Why You Shouldn’t Hang Your Suit In The Bathroom

April 23, 2014

Why You Shouldn’t Hang Your Suit in the Bathroom

There’s a “trick” that often gets passed around on blogs and through magazines for how to get the wrinkles out of your suit. The trick is: hang your jacket in the bathroom while you take a hot shower. The steam supposedly helps the fibers relax, which in turn will let the wrinkles fall out. 

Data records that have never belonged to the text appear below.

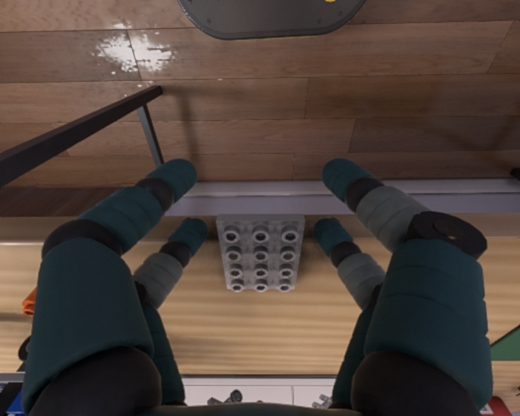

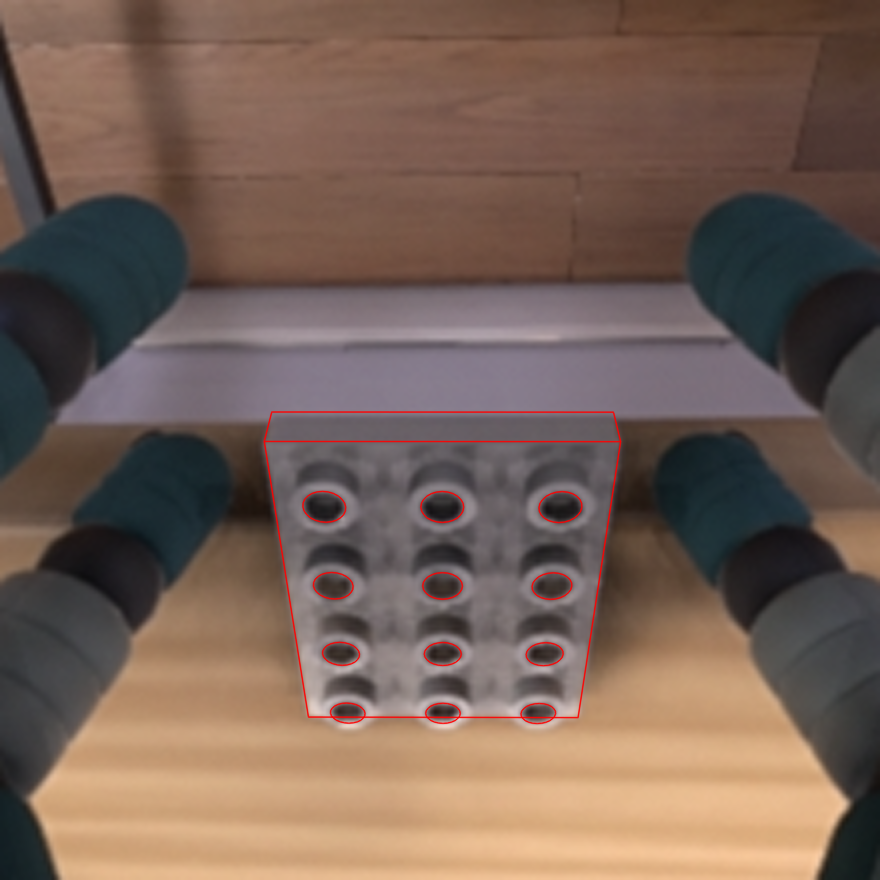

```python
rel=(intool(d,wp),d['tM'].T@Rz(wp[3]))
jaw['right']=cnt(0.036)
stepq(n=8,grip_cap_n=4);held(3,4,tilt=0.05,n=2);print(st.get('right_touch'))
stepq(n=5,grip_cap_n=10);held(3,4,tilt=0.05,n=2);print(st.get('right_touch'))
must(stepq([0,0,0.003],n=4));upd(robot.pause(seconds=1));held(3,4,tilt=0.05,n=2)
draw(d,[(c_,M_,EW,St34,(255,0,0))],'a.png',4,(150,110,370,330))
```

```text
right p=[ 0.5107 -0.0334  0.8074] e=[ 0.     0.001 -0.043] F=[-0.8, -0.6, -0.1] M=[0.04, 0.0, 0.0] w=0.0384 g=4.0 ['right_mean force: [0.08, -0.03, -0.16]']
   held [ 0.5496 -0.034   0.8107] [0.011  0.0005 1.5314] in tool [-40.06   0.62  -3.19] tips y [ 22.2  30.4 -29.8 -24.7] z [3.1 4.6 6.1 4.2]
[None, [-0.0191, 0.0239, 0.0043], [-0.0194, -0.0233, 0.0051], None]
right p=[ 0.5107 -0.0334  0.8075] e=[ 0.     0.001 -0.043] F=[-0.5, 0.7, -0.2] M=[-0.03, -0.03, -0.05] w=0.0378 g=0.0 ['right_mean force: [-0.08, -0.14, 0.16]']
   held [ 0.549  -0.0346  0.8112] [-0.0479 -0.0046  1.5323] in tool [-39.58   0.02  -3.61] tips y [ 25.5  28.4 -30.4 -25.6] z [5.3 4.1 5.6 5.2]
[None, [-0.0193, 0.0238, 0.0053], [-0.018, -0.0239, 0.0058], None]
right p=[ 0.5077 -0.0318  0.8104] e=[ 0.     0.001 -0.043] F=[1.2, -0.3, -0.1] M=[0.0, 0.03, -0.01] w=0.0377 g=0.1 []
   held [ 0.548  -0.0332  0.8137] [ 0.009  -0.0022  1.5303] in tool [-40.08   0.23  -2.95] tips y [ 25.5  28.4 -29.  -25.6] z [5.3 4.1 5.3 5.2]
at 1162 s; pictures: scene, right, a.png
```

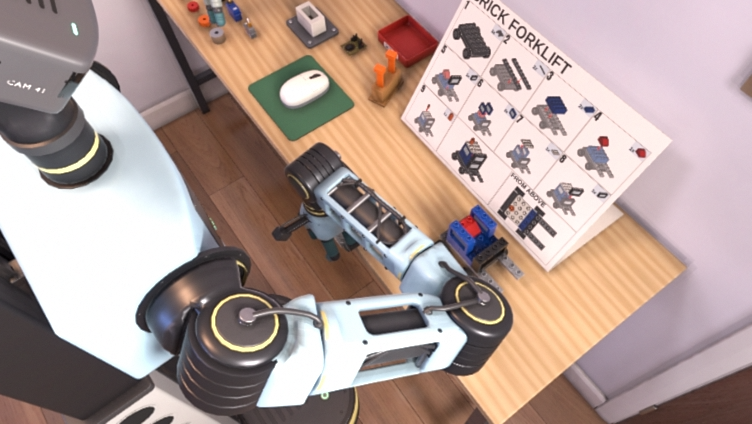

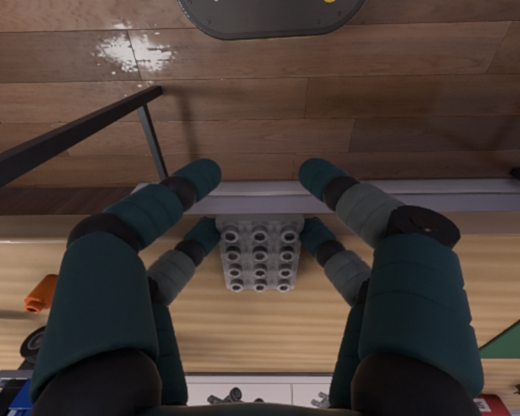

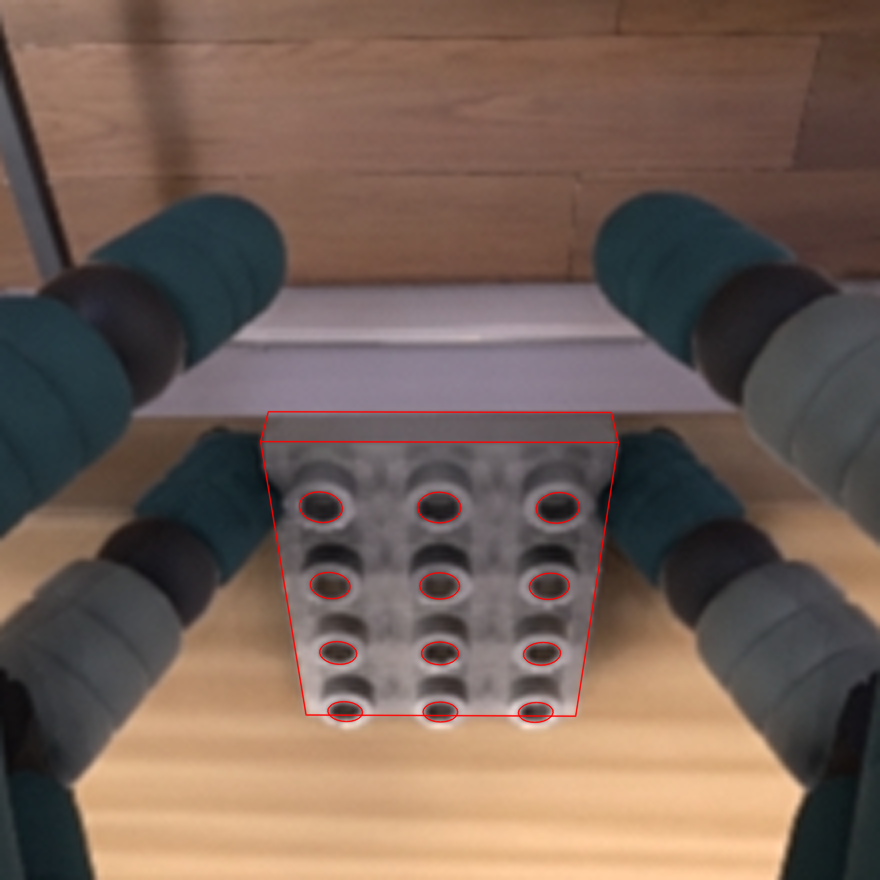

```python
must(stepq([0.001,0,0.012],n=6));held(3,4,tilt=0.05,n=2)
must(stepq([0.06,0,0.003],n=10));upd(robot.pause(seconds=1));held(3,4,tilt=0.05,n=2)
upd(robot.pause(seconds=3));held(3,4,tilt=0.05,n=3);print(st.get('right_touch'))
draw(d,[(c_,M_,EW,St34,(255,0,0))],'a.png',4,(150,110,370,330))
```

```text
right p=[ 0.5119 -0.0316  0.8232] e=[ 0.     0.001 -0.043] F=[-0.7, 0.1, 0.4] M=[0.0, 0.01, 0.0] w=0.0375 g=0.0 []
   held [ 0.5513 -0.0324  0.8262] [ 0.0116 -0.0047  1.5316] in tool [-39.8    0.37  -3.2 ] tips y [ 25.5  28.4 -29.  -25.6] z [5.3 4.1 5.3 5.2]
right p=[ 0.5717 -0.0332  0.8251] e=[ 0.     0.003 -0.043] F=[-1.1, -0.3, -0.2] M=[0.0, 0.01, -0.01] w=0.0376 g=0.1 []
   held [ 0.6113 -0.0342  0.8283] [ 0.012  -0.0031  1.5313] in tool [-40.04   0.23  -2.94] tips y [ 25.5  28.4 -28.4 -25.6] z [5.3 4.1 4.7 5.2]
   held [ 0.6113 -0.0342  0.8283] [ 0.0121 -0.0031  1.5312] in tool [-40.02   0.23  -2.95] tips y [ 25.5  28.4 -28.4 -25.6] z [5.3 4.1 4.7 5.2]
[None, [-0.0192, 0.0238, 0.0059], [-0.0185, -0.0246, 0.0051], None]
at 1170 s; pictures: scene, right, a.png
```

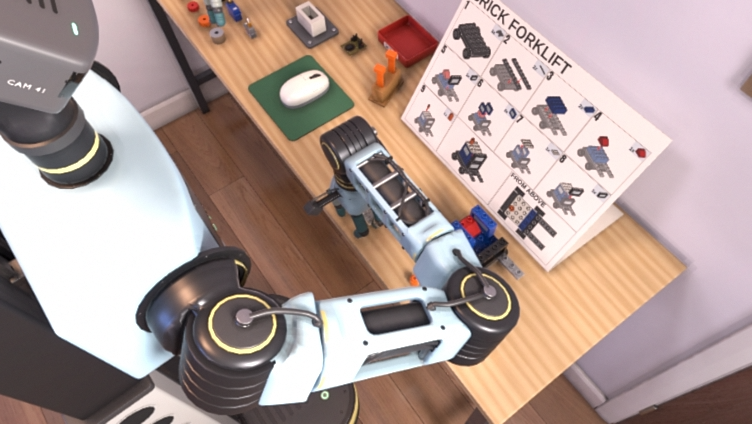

The idea sounds plausible, but in practice, doing something like this can be ineffective at best and damaging at worst. Depending on how big your bathroom is, you’re unlikely to even generate enough steam to make a difference. If you do generate enough steam, you can ruin your jacket by taking all the shape out. 

Why Steam Can be Bad

A long time ago, I wrote a post about the problem with steamers in general. The danger with these things is that you can “blow out” the seams and cause them to pucker if you’re not careful with how much steam you apply. What you really need is something that both pushes the steam through and sucks the moisture out, but those kinds of machines can be expensive (if not also cumbersome to use at home). 

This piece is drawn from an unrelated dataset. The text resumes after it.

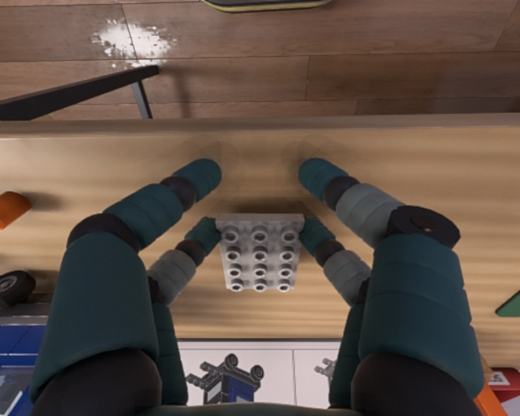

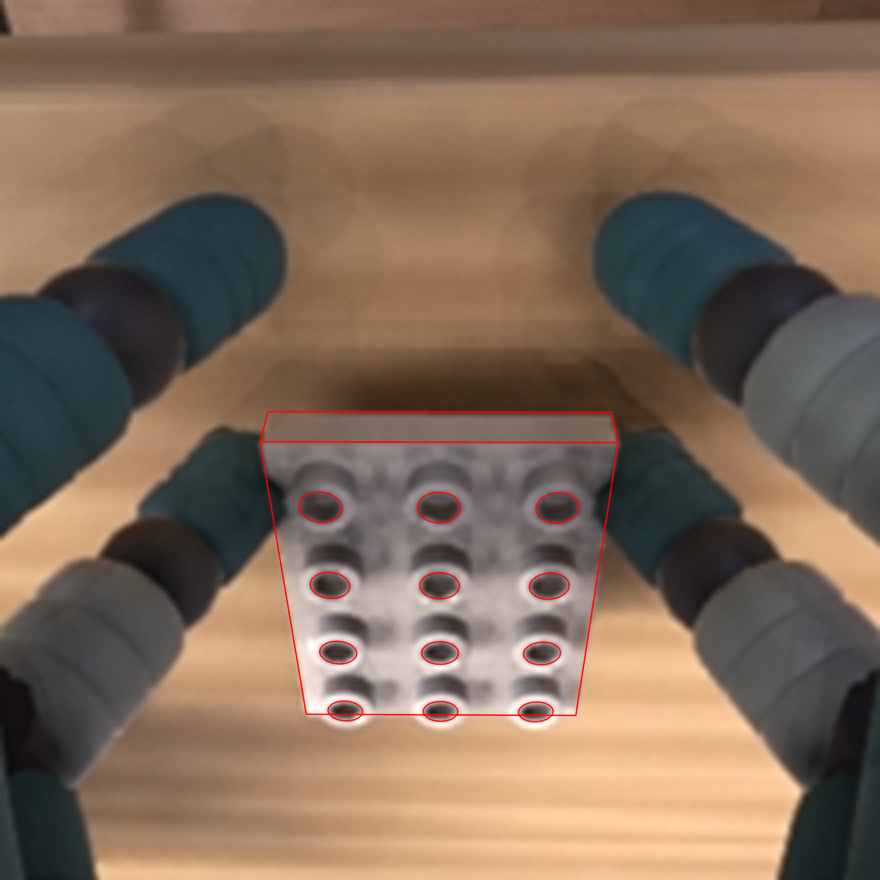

With a suit jacket or sport coat, there’s other damage that can be done. Remember, a tailored jacket is not like a shirt. It’s not something that simply “hangs” from your shoulders. Rather, it’s shaped through careful ironing and pressing, which results in the jacket having a certain three dimensional form. In fact, the reason why people recommend half- or fully-canvassed jackets is because that canvas gives the jacket some shape. 

It’s true, when you run steam through your tailored jackets, you’re making the fibers relax. This does take out the wrinkling, but also takes out all the shaping as well. The result? A potentially limp jacket that no longer hangs on you the way it should. If you’ve put enough steam through, you may also make certain areas pucker, which will look even worse than wrinkling. 

How To Get Wrinkles Out

To get wrinkles out, there are really only three things you can do. One, let your clothes hang on their hangers for a few days. Wool naturally relaxes anyway, and should return to its original form (more or less) if you let it sit. For trousers, you can use clamp hangers like the ones our advertiser The Hanger Project sells. Those will help get the wrinkles out by letting the trousers hang by their own weight. 

The other ways include either learning how to press clothes yourself (which can be difficult on jackets) or sending it to someone who can do it for you (I use RAVE FabriCARE, as they’re one of the few places I know of that does it properly). 

Barring that, you can use a steamer in spot areas, but very conservatively. Avoid areas where shaping is perhaps most important, such as along where the lapel folds over, and around the chest.

The worst method is hanging your jacket in a steamy bathroom, where you have no control over where the steam goes. 

In the end, it’s worth noting that suits and sport coats don’t have to be completely wrinkle free in order to look good. In fact, wrinkles can make a jacket look a bit more lived in. How good a tailored jacket looks on you is more about its silhouette, which is determined by its cut and shaping, not the presence or absence of a little wrinkling.